AI Article Synopsis

  • Understanding cross-scale interactions is crucial for predicting coastal system responses to global change, necessitating cohesive and transferable datasets.
  • The EXCHANGE Consortium, a collaborative network of researchers, collected data from 52 coastal terrestrial-aquatic interfaces (TAIs) in Fall 2021 to analyze ecosystem control points.
  • Samples included soils, surface waters, and sediments from various coastal regions, with initial measurements focusing on water quality, geochemical properties, and physicochemical characteristics.

Article Abstract

Transferable and mechanistic understanding of cross-scale interactions is necessary to predict how coastal systems respond to global change.
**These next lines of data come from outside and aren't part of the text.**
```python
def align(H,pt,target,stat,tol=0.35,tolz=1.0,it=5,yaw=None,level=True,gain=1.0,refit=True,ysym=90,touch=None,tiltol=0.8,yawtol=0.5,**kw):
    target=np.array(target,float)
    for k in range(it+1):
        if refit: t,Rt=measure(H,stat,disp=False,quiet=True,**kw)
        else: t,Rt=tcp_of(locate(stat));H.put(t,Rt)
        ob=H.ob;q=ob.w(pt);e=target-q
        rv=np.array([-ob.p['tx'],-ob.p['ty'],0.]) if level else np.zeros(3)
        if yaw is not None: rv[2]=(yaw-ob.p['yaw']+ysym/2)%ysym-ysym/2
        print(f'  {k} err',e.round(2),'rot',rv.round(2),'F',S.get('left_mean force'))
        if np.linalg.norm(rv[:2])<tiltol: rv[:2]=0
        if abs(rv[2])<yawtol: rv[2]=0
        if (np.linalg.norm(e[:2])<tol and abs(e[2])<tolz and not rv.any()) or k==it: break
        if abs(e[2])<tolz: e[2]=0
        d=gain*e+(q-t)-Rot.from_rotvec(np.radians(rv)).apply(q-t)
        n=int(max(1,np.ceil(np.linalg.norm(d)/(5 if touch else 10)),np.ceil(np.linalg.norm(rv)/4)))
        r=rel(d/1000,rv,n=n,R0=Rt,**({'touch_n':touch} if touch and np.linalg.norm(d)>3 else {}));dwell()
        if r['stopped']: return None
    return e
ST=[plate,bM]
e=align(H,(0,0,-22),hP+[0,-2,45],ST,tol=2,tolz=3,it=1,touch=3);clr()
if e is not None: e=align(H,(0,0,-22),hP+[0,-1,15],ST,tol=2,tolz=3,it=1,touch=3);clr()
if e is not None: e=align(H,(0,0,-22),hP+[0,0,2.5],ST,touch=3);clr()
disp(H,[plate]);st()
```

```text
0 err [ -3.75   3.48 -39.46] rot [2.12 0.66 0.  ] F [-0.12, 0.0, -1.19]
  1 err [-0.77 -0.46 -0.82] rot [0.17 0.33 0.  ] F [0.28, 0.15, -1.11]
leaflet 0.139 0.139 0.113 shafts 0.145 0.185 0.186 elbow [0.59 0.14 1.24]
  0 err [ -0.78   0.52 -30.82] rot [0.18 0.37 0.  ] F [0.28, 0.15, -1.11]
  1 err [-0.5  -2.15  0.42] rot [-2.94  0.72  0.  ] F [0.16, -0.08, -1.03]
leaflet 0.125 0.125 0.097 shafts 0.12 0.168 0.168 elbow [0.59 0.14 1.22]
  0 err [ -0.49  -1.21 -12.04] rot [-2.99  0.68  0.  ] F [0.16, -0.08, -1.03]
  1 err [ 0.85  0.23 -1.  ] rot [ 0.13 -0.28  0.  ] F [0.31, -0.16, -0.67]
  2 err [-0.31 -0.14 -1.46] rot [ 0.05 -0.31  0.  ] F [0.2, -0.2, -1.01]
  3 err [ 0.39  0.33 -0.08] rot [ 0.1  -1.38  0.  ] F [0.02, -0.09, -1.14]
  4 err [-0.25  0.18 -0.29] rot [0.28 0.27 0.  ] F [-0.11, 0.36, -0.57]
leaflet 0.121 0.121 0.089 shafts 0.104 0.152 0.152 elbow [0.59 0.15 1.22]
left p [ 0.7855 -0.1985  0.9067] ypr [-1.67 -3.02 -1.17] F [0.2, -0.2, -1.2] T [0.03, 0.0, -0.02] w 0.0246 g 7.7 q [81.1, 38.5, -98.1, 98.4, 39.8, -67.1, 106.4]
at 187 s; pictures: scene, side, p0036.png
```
Cohesive datasets across geographically distributed sites can be used to examine how transferable a mechanistic understanding of coastal ecosystem control points is. To address the above research objectives, data were collected by the EXploration of Coastal Hydrobiogeochemistry Across a Network of Gradients and Experiments (EXCHANGE) Consortium - a regionally distributed network of researchers that collaborated on experimental design, methodology, collection, analysis, and publication. The EXCHANGE Consortium collected samples from 52 coastal terrestrial-aquatic interfaces (TAIs) during Fall of 2021. At each TAI, samples collected include soils from across a transverse elevation gradient (i.e., coastal upland forest, transitional forest, and wetland soils), surface waters, and nearshore sediments across research sites in the Great Lakes and Mid-Atlantic regions (Chesapeake and Delaware Bays) of the continental USA. The first campaign measures surface water quality parameters, bulk geochemical parameters on water, soil, and sediment samples, and physicochemical parameters of sediment and soil.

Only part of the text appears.